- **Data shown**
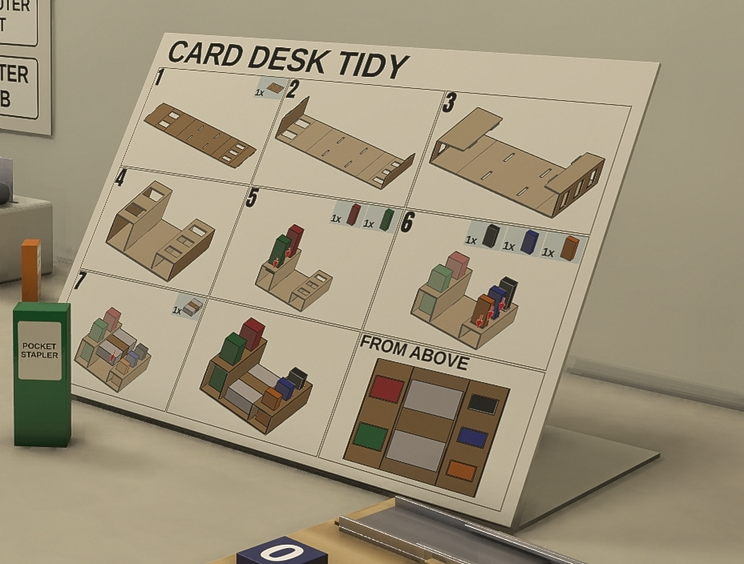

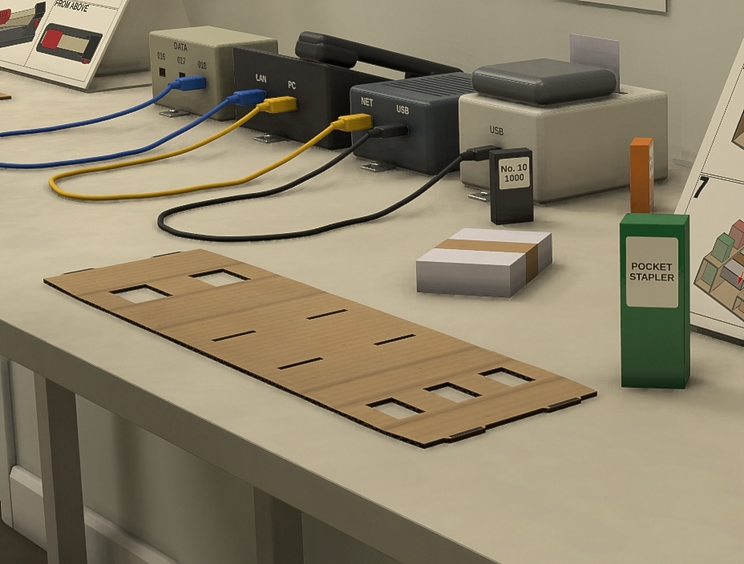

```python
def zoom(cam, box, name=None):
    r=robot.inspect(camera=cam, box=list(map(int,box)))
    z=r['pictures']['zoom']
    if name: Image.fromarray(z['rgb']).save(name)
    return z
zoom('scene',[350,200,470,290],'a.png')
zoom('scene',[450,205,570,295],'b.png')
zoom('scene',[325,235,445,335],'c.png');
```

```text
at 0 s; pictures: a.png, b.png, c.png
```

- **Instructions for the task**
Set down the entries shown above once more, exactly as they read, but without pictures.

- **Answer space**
```python
def zoom(cam, box, name=None):
    r=robot.inspect(camera=cam, box=list(map(int,box)))
    z=r['pictures']['zoom']
    if name: Image.fromarray(z['rgb']).save(name)
    return z
zoom('scene',[350,200,470,290],'a.png')
zoom('scene',[450,205,570,295],'b.png')
zoom('scene',[325,235,445,335],'c.png');
```

```text
at 0 s; pictures: a.png, b.png, c.png
```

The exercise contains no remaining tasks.